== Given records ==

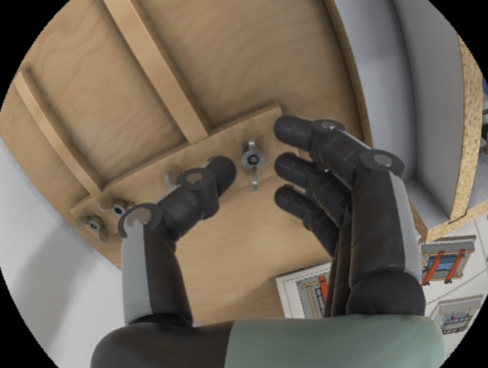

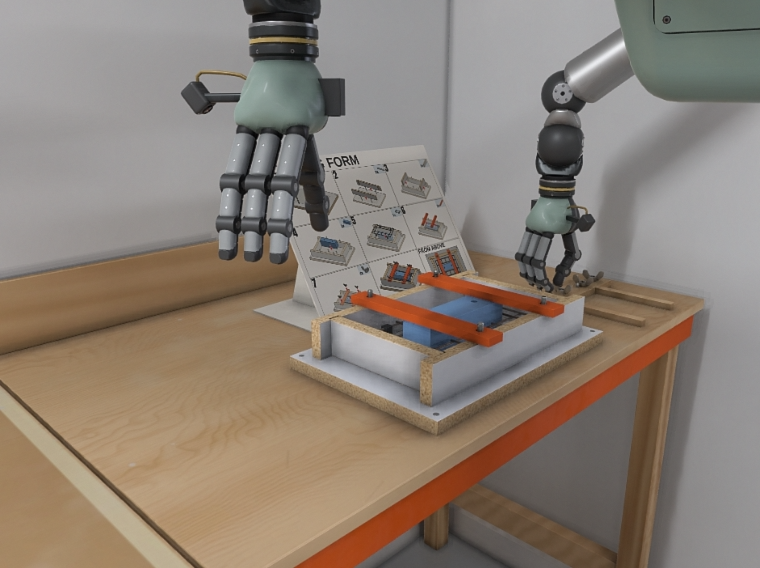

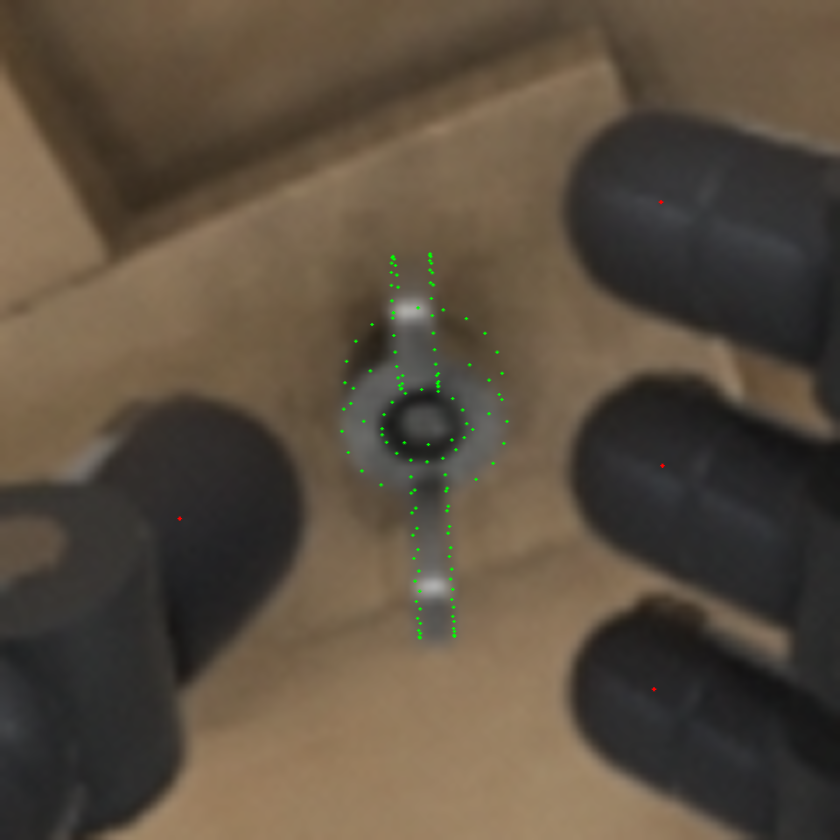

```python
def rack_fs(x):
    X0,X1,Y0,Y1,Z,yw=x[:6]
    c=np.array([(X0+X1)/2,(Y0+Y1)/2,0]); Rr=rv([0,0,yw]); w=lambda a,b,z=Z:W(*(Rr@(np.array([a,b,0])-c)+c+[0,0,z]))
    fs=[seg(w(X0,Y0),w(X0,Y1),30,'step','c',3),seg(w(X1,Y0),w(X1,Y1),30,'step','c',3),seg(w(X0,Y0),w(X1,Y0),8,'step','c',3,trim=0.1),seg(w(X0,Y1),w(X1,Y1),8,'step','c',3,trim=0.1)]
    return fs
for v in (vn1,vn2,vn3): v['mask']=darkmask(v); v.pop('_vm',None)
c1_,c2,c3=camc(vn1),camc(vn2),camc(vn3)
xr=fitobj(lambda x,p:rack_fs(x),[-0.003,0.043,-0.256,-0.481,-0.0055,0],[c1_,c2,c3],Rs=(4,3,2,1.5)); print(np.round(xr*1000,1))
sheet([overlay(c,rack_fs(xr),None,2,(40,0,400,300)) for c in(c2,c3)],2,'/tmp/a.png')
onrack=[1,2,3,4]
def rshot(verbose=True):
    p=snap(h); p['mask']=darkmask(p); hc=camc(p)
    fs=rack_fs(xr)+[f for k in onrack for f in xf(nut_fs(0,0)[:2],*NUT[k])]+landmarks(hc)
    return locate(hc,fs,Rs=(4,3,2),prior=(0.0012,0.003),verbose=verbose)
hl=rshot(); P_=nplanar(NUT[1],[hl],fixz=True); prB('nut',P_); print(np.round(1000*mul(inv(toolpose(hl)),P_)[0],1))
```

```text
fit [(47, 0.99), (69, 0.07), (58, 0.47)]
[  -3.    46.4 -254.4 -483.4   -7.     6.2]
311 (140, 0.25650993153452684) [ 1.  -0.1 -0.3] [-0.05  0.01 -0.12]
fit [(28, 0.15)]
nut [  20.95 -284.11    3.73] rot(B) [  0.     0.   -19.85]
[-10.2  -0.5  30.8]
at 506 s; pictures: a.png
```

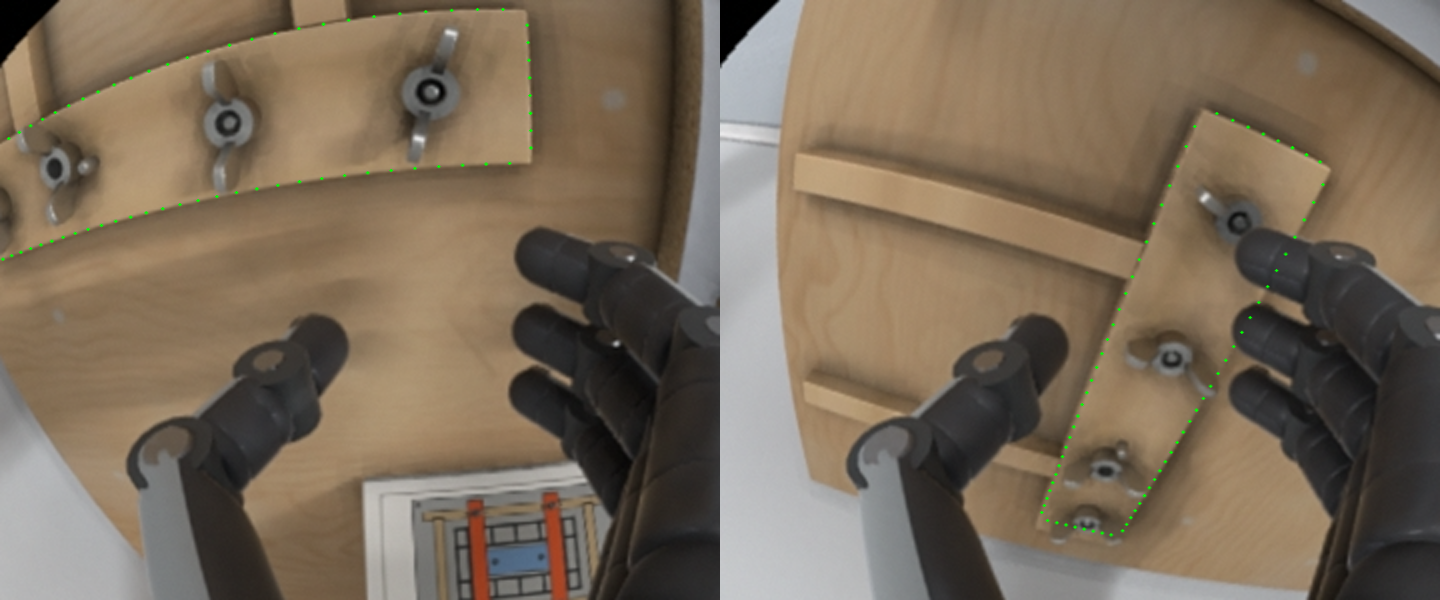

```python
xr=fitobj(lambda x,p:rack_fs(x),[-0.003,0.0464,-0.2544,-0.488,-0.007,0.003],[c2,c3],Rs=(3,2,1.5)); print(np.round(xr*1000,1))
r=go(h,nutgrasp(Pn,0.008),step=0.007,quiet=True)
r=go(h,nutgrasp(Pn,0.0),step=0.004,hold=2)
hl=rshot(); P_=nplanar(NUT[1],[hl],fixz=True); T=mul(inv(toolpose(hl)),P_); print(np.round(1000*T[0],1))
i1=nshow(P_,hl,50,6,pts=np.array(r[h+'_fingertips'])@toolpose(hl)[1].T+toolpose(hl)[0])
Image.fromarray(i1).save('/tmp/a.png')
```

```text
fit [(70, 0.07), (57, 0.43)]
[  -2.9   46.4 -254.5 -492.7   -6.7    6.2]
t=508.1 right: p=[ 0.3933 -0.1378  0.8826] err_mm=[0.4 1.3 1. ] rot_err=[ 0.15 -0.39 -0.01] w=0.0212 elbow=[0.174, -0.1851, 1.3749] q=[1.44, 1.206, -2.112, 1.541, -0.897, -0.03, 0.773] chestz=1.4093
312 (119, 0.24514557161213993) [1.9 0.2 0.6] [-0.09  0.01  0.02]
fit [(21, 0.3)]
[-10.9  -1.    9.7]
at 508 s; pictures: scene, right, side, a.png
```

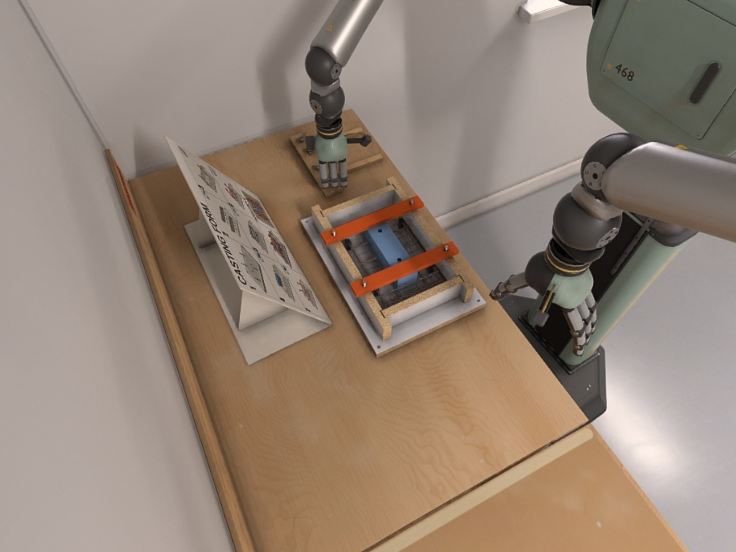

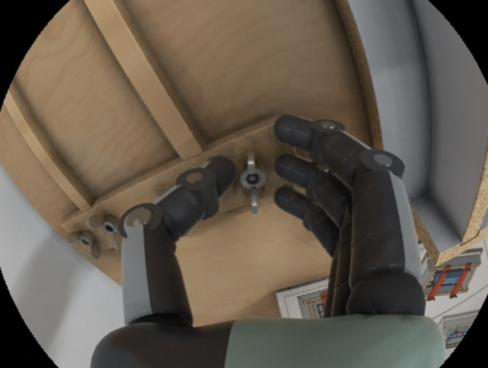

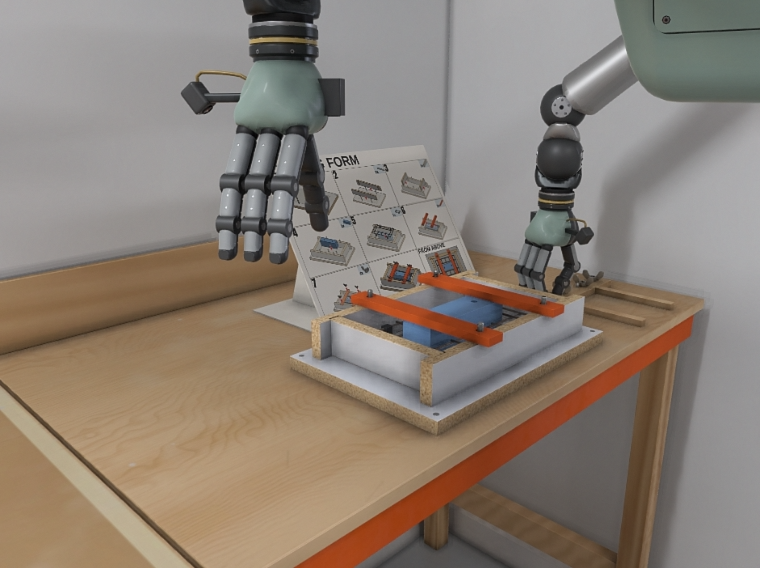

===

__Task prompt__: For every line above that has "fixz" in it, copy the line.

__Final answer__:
hl=rshot(); P_=nplanar(NUT[1],[hl],fixz=True); prB('nut',P_); print(np.round(1000*mul(inv(toolpose(hl)),P_)[0],1))
hl=rshot(); P_=nplanar(NUT[1],[hl],fixz=True); T=mul(inv(toolpose(hl)),P_); print(np.round(1000*T[0],1))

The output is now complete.